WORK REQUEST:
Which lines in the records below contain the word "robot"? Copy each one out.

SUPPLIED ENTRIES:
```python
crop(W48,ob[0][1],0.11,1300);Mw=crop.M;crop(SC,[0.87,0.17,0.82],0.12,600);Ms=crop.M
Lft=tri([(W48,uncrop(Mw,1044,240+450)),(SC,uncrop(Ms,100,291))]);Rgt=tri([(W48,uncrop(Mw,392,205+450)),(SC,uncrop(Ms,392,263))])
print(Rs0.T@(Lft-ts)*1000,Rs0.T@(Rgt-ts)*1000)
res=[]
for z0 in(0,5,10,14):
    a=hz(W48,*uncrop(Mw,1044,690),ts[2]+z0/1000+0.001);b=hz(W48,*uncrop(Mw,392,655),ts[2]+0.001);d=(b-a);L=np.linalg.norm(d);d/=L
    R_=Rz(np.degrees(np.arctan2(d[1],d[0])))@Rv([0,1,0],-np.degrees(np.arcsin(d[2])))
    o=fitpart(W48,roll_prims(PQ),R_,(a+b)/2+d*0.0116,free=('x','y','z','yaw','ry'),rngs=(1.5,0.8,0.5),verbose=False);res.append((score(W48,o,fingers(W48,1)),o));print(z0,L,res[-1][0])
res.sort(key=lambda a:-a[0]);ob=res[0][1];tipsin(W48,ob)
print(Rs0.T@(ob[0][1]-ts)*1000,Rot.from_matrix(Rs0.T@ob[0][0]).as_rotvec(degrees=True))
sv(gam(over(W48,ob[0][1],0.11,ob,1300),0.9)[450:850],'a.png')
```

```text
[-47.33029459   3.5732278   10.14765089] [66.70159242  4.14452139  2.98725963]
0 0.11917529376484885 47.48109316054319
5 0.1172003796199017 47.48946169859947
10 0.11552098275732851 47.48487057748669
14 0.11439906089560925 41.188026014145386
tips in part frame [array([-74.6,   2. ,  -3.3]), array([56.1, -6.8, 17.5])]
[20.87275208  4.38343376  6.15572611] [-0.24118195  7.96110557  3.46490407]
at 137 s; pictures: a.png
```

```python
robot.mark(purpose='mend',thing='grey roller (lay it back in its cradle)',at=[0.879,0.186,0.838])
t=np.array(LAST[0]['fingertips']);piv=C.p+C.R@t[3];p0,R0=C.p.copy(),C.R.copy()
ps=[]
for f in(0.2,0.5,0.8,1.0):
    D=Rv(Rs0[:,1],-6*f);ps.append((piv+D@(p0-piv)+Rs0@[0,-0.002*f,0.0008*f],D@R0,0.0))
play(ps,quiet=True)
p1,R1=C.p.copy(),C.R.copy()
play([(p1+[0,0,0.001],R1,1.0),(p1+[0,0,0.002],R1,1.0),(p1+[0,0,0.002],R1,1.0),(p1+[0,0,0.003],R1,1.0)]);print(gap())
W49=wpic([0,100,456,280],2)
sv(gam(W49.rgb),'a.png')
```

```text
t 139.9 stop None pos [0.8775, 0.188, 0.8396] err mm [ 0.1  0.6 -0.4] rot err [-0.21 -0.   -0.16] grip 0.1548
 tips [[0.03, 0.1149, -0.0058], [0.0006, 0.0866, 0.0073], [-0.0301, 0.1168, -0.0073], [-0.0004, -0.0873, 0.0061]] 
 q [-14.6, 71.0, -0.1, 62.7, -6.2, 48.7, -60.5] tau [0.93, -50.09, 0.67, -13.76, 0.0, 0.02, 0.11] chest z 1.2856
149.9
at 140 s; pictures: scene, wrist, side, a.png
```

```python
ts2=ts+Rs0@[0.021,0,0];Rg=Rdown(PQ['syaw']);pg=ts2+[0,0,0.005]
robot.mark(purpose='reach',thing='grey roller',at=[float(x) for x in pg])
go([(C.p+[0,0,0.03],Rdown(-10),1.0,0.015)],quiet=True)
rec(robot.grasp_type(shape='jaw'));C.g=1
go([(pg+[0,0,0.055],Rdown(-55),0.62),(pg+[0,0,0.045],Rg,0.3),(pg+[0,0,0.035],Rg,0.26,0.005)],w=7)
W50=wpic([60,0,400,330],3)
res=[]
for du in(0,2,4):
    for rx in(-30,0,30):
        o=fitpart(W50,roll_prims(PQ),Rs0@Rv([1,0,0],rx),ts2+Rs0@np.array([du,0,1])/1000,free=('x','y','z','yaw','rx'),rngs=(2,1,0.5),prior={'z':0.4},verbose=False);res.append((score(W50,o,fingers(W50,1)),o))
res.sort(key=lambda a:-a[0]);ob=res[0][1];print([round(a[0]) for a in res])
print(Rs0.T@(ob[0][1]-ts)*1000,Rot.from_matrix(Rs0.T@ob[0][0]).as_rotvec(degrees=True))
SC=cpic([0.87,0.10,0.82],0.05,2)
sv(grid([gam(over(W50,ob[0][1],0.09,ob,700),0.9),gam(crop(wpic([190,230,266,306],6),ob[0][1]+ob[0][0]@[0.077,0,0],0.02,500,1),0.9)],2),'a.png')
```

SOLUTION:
robot.mark(purpose='mend',thing='grey roller (lay it back in its cradle)',at=[0.879,0.186,0.838])
robot.mark(purpose='reach',thing='grey roller',at=[float(x) for x in pg])
rec(robot.grasp_type(shape='jaw'));C.g=1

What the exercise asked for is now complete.